Desde 1985 quando Cazuza lançou a música Codinome
Beija-Flor eu ficava imaginando o que ele queria dizer com o refrão:
“Que só
eu que podia
Dentro da tua orelha
fria
Dizer segredos de liquidificador “.
Esse texto foi feito especialmente para um
adolescente que que teve a bravura de me procurar in box com Face Falso, mas
que depois de um tempo de conversa foi adulto suficiente pra dizer quem era.
Esse jovem começou a perceber os efeitos bumerangue (brinquedo que quando arremessado volta a quem o jogou) na
alienação parental.
Filhos de casal separado, guarda unilateral
materna a criança cresceu alijado do pai e com isso sofreu toda sorte de
angustias que a ausência do outro pode causar.
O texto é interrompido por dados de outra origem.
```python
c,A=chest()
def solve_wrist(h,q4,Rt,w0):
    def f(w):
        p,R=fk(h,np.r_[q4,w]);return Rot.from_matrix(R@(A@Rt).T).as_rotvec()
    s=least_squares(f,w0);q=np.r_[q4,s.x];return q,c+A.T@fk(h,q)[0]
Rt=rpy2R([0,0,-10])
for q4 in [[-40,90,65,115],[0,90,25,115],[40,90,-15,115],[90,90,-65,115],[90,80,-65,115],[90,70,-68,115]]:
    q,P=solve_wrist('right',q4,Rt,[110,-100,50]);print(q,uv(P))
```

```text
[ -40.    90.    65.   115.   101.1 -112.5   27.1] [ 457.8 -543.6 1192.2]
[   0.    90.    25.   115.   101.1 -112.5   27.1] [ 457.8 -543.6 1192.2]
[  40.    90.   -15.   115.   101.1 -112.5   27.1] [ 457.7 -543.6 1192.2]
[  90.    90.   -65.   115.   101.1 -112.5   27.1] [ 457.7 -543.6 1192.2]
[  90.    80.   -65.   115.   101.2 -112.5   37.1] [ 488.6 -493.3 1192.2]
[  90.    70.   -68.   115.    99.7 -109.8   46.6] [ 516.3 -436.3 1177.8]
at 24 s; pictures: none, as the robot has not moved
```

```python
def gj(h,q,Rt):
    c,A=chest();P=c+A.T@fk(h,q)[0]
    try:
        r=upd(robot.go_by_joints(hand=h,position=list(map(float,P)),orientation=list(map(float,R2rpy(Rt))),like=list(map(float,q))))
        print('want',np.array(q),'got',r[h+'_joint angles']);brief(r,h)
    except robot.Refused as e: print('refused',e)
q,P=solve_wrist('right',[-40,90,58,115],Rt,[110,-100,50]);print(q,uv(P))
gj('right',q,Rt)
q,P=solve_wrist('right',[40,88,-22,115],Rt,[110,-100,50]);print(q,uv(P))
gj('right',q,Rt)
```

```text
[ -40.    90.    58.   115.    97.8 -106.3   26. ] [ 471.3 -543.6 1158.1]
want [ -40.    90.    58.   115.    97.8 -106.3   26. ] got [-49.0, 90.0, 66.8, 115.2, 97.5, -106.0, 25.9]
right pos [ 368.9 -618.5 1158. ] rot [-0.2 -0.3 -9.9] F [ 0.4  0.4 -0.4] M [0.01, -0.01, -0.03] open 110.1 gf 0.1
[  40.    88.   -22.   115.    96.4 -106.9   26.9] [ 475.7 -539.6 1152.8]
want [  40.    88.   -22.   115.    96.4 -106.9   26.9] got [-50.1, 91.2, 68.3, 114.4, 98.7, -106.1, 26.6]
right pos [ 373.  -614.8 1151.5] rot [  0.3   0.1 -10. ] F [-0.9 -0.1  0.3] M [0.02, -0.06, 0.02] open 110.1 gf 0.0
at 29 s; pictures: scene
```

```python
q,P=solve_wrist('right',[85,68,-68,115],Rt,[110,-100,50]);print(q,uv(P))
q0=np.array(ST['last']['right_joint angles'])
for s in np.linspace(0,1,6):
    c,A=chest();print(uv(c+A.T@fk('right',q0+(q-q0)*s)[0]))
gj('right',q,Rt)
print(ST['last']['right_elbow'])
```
Cada um reage de um jeito. Alguns jovens se rebelam, outros se deprimem. O rapaz em questão
decidiu morrer. Morrer de fato e simbolicamente. Vítima de alienação
parental e suas consequências, ficou internado em um renomado Hospital de
Campinas, local onde nos conhecemos.
Perda do interesse pela vida era a principal queixa. Não era exatamente o desejo de morrer que imperava, mas o desejo de parar de sofrer. Nada
mais agradava o garoto internado na ala de Psiquiatria.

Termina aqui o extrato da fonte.